This current plane is a stepping stone in the company’s larger ambitions. They’re currently working on a hydrogen power system for a 76-seat regional aircraft, which could be ready around 2026.
The aviation industry produces about 2% of all humanity’s carbon dioxide emissions, a share that’s expected to grow as air travel expands, with many analysts expecting the sector to triple by 2050. It’s critical to find sustainable alternatives. But the physical constraints that planes operate under—they have to be lightweight, refuel quickly, and carry enough stored energy on board to make it a decent distance before they have to refuel again—means that making a green replacement is more difficult than, say, building electric cars.
Some startups are working to develop fully electric, battery-powered planes, with some success, though many designs are relatively small. Alice, a battery-electric airplane developed by startup Eviation, which had its first short test flight last fall, can carry nine passengers. The largest battery powered plane, an electrified Cessna Grand Caravan first flown in 2020, can carry 14 passengers. Other companies are betting on so-called “e-fuels,” which use chemical processes to convert renewable energy into liquid fuels like kerosine, which then could be used by planes of any size, and many airlines are investing in scaling up this seemingly simple solution. But many processes to produce that fuel rely on organic feedstocks, and there ultimately may not be enough to go around. That leaves batteries and hydrogen as two longer-term clean energy solutions.
Read more: We’re Gonna Need a Greener Boat
Miftakhov, a former electric vehicle charging entrepreneur, says that battery powered planes have a shot at decarbonizing the market for small, short-range planes, but that hydrogen is the only reasonable option for decarbonizing longer routes flown by bigger aircraft. “If you do the math, there is actually a limitation on how much energy you can store in the battery,” Miftakhov says. “You’re not going to be able to run a 787 over the Atlantic on that energy source.”
Those longer flights account for the lionshare of the airline industry’s emissions.
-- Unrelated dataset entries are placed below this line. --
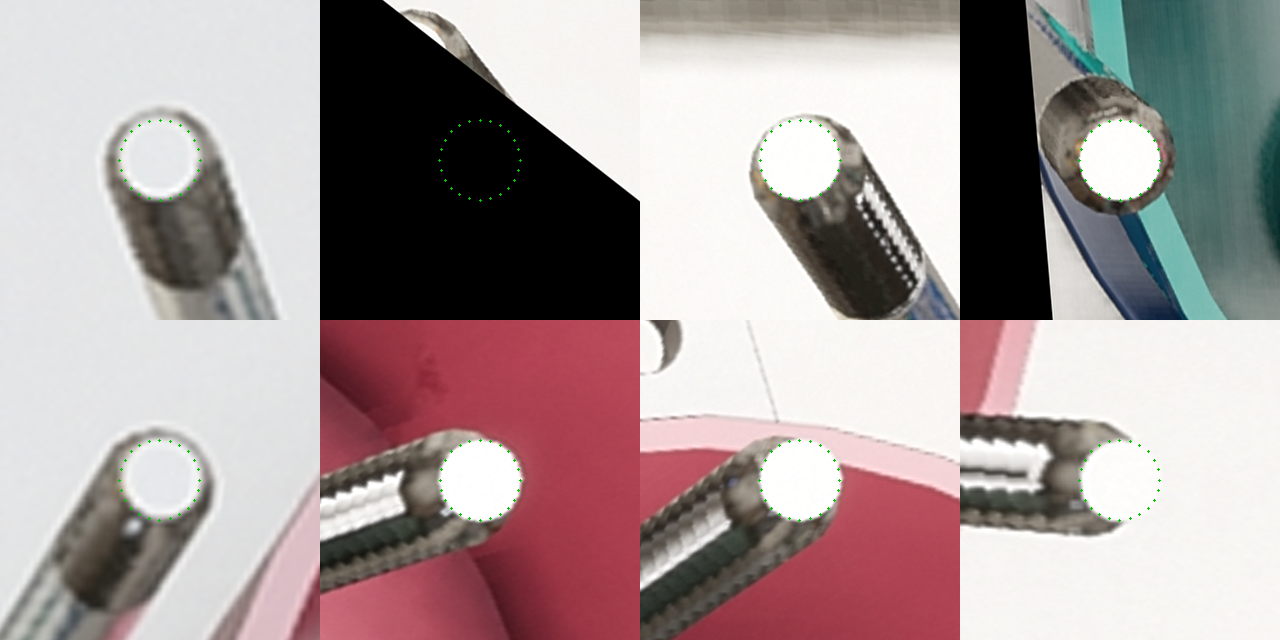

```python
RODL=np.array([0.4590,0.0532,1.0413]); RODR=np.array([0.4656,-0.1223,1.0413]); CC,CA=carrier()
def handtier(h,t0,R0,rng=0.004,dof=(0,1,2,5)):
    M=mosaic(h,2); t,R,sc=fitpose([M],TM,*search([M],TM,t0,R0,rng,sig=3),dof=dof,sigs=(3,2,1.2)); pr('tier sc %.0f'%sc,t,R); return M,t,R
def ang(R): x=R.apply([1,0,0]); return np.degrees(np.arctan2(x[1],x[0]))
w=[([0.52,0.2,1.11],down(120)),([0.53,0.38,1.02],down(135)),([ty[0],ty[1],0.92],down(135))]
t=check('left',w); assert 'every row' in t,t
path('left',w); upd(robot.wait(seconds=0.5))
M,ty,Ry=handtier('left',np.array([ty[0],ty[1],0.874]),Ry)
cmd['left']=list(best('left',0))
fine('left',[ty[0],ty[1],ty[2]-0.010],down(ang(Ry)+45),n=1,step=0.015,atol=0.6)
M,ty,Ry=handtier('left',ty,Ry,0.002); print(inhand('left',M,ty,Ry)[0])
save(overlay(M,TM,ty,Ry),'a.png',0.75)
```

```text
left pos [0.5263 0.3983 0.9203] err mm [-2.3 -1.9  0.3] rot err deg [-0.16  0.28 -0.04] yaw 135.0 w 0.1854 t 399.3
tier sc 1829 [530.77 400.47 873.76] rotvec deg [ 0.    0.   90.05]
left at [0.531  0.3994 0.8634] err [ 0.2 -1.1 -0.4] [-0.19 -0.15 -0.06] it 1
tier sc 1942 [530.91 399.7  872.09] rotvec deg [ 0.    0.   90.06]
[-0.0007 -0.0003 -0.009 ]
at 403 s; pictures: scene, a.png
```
In 2020, long flights of more than 4,000km (2,485 mi.) constituted just 6% of all flights departing from European airports, but accounted for more than half of total flight emissions, according to an analysis by Eurocontrol. The shortest flights of 500 km (310 mi.) or less, the ballpark range of those being targeted by battery-electric airplane companies, were about 30% of departing flights, and 4% of emissions.
In order for battery-powered flight to compete beyond extremely short flying routes, says Miftakhov, batteries would have to store a lot more power, charge very fast, and last for thousands of battery cycles before they need to be replaced. “These are at natural conflict with each other,” he says. “To move all these three by an order of magnitude each is a monumental challenge.”
Hydrogen, on the other hand, has enough energy density to power the largest planes, according to Miftakhov. (Though even compressed hydrogen takes up a larger volume on board a plane than conventional kerosine.) European aircraft giant Airbus, for instance, is working on developing large hydrogen engines, which it claims it will be able to demonstrate in the next four years. And unlike e-fuels, producing hydrogen doesn’t require complicated chemical processes—it can even be produced at an airport if need be.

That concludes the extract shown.